Peter Sandor Erős

ErosMaestro.  Father.  Friend.  To connoisseurs, interpreters, and creators of classical music, Maestro Peter Sandor Erős represented a genius natural talent and a link to the Masters of Old Europe.  To his family, he was a loving eccentric man, exceedingly intelligent but always leading with his heart.  To his friends, and there are many, he was someone on whom one could count to be frank, direct, and sincere.  His humanity expressed itself through his deep and ever-present sense of humor, which permeated everything, even to the end. Loving.

 

Born to parents Egon and Agnes (Rozgonyi) in Budapest-1932, he lost his father in WWII when only 12 years old, surviving to escape Stalinist Hungary in 1956 along with his future wife, Győrgyi Weiser. The immigrant couple carved out a life in Holland, where Maestro Erős became the world famous Amsterdam Concertgebouw Orchestra’s youngest Associate Conductor at the age of 28. They had two boys together, Otto and Andreas, born 1960 and 1963 respectively.
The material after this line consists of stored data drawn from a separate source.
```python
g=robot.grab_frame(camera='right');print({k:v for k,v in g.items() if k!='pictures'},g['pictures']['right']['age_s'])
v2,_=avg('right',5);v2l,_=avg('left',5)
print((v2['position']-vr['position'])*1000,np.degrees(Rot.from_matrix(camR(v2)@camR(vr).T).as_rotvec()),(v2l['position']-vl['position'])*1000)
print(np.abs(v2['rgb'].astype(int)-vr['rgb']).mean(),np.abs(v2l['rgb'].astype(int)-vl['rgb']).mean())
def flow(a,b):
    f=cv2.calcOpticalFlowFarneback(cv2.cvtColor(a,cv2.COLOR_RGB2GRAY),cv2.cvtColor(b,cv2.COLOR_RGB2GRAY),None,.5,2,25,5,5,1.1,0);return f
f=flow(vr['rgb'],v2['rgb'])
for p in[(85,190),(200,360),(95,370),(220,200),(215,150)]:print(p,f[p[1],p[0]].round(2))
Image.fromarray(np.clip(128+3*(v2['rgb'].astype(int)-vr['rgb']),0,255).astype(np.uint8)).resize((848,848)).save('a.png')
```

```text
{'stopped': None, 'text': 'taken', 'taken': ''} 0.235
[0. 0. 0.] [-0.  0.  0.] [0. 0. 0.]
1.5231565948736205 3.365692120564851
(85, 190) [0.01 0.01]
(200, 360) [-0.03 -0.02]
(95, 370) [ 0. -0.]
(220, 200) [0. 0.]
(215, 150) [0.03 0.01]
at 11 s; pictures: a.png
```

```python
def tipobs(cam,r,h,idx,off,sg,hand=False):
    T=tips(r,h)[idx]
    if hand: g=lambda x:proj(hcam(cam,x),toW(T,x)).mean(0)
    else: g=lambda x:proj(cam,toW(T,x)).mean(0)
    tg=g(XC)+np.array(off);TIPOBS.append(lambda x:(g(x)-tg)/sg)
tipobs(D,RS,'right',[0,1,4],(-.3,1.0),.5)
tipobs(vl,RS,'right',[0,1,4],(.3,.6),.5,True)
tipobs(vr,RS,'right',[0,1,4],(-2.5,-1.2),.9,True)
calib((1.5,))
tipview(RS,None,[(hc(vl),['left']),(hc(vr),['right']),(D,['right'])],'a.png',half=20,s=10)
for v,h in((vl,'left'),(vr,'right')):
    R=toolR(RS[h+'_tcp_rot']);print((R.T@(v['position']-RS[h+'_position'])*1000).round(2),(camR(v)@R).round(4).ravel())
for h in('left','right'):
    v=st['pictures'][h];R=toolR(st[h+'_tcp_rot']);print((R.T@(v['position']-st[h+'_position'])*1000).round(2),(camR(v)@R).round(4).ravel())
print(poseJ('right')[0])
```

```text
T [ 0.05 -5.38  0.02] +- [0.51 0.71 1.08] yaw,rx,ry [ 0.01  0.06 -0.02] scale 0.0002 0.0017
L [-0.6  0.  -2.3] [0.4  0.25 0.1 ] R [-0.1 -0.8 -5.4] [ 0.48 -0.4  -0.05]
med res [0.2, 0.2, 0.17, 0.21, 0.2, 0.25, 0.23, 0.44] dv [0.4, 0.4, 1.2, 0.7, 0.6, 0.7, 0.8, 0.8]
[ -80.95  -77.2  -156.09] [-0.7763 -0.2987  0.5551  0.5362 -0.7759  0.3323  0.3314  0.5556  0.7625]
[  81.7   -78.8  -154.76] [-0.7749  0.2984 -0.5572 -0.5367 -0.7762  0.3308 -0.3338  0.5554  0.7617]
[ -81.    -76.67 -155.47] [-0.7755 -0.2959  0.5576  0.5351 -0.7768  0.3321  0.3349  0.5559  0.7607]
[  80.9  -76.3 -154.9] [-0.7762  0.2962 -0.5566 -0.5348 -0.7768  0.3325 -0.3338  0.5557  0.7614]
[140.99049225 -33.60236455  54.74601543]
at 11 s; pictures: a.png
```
He toured the world, conducting the world’s major orchestras to great acclaim.  Maestro Erős conducted every orchestra and composition as if his hair was on fire, and sometimes it seemed to be.  Passionate.

 

Every interaction with a friend was an opportunity to connect, perhaps to mentor, often to entertain.  He saw right through you, broke down every barrier, and if he sensed sincerity, would do anything for you.  His talent was a vehicle that he used to touch thousands of lives, and people could not help but be charmed and changed by him.  An Old World man, he was comfortable in many cultures and languages, settling in Seattle after spending significant time with major orchestras and Universities in Amsterdam, San Diego, Perth, Baltimore, Stuttgart, Aalborg, and Malmö.  Receiving his music education at the vaunted Liszt Academy in Budapest, Maestro Erős studied under Kodaly and other greats, and was mentored by legends such as George Szell and Antal Dorati.  He was well-read in history, knowledgeable, and wise.  A man with a war-torn childhood, he worked hard, made the most of his talents, achieved much, lived a long life, and left a legacy through family, students, friends, and musical recordings.  Our beloved Opa left us on the morning of Friday September 12th., 2014, just four days after suffering a severe stroke, and just 10 days before his 82nd birthday.   Although he could not respond during the four days, and he did not suffer, we are sure that he knew that he was not alone in his last days.  There is one less star in the sky, and the world will feel less complete without him.  Courageous.

 

Peter Erős leaves behind two children; Otto who resides in Auckland, New Zealand, and Andreas who resides in San Diego with his wife, Christy.  Opa will always be fondly remembered by his three grandchildren from Christy and Andreas; Diego, Alejandro, and Liliana.  He is survived by his sister Juci Danos and her son Trevor Danos in Sydney, Australia, as well as former wives Győrgyi Erős in San Diego and Jasmin Leuthold in Switzerland, both of whom remained life-long friends with him.  Opa, we love you, we miss you, you will always be in our hearts and memories of you will continue to bring a smile to our faces.  We hope that Pearly Gate Peter can handle playing second fiddle to you, and please don’t give the harp players up there too hard a time. Unforgettable.

 

The family would like to acknowledge several of the many special friends who enriched Peter’s life, especially in his later years in Seattle.  Donna Moss and Katalin Orosz were both caretakers who evolved into great friends for Peter, and made his retirement years bearable. Thank you for the many hours of sitting on the sofa with our Opa, and listening to his stories and commentary. So many dedicated students who became Peter’s family in Seattle and beyond! Jonathan Pasternack and Jeremy Briggs Roberts were Peter’s surrogate sons in Seattle, and you did your Maestro proud.  Thank you for your incredible dedication to him and for making his life more complete.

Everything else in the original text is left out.